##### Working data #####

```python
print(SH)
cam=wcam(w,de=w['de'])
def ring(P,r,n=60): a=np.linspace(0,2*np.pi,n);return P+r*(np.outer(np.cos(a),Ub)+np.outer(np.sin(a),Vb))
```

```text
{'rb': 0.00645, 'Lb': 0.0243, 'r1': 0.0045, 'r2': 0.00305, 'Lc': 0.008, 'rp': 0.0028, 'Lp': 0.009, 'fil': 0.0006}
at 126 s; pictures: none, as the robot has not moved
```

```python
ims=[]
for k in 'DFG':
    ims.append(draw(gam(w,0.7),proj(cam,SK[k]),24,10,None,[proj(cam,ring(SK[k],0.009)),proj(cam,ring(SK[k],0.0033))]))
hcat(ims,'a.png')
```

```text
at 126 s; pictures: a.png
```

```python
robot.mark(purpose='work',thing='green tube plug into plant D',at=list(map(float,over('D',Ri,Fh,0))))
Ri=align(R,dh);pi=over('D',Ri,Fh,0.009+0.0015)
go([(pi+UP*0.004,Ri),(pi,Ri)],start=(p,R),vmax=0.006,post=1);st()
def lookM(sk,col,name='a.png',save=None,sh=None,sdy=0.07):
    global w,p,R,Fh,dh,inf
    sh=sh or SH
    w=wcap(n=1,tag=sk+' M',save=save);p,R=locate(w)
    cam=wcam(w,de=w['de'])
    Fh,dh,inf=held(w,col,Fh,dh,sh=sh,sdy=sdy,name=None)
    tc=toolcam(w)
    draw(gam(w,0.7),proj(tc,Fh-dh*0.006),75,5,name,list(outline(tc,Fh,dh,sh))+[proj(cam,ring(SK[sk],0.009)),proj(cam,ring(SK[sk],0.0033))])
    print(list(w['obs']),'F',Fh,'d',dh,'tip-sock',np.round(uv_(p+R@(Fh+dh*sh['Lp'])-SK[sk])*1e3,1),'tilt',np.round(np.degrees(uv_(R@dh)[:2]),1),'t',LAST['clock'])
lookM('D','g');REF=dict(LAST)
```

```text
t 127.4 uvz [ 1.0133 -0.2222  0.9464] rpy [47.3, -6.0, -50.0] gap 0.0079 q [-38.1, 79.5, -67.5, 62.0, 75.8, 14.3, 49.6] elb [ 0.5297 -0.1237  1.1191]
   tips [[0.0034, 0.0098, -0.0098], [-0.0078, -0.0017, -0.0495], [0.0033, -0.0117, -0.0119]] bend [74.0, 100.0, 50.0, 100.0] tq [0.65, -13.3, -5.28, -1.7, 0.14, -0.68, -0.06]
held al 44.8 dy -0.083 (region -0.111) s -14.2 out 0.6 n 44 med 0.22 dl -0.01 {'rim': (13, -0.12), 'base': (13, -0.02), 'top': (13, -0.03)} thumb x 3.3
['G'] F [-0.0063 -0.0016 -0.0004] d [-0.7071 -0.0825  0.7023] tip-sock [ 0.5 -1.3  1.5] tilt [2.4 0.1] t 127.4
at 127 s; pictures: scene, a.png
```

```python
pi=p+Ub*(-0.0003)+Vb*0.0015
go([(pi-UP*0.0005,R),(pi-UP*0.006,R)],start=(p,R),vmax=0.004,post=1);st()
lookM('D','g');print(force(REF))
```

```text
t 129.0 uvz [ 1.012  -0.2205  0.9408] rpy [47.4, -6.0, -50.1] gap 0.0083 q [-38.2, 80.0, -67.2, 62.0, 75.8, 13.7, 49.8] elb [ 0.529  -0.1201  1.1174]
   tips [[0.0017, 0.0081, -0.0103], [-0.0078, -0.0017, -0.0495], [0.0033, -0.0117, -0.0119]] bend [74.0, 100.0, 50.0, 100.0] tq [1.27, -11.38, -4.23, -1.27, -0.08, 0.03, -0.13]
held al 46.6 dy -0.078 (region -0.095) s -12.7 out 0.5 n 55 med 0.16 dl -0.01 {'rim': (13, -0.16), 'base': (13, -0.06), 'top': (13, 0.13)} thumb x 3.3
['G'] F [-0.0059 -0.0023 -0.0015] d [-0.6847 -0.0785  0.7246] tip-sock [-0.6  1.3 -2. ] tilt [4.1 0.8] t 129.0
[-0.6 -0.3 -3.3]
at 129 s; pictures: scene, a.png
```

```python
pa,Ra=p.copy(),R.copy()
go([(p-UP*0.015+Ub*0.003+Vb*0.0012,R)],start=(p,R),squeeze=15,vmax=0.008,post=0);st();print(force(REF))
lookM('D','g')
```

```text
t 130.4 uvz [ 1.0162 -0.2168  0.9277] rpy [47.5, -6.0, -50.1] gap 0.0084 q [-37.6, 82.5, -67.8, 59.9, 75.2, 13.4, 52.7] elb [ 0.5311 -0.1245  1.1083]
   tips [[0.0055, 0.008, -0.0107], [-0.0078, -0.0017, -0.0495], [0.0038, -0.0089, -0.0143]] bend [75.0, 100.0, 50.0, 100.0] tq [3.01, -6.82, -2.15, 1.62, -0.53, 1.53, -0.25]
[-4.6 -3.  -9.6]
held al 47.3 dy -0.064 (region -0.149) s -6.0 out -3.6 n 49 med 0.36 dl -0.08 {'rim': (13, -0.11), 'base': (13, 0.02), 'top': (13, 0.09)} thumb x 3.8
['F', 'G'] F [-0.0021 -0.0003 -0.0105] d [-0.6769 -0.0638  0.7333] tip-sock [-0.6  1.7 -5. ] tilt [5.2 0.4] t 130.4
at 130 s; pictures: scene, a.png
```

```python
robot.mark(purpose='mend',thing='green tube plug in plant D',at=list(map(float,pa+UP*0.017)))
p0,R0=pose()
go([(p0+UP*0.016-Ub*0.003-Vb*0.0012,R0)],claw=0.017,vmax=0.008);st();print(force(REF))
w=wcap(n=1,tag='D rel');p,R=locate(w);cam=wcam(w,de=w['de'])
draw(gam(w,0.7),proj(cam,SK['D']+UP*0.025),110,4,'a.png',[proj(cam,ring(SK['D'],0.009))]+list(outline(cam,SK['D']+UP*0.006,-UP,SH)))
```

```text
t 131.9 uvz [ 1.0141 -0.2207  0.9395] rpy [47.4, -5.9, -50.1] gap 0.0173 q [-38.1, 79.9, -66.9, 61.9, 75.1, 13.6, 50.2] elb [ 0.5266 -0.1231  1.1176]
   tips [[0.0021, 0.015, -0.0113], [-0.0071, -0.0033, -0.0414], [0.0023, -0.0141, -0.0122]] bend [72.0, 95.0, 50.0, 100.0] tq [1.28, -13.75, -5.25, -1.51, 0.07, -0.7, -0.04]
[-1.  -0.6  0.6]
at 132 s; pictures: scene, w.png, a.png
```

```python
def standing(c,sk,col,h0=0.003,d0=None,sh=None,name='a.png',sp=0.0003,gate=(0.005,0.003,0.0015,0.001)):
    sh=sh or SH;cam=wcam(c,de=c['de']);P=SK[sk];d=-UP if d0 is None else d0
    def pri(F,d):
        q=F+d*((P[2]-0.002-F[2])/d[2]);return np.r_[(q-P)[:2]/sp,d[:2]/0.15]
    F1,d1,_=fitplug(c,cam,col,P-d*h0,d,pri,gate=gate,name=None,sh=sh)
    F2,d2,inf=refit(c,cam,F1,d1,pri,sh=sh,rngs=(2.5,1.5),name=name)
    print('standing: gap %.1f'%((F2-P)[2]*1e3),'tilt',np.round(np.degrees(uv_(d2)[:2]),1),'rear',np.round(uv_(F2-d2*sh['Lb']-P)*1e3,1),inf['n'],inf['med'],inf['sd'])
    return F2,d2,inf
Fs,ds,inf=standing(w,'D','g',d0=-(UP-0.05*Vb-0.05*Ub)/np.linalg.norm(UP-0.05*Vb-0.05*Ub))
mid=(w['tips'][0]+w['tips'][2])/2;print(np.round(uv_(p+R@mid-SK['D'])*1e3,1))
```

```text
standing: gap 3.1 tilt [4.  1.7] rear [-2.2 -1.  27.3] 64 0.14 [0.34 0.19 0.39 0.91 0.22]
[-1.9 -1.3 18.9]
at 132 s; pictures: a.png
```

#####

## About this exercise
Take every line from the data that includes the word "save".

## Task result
def lookM(sk,col,name='a.png',save=None,sh=None,sdy=0.07):
    w=wcap(n=1,tag=sk+' M',save=save);p,R=locate(w)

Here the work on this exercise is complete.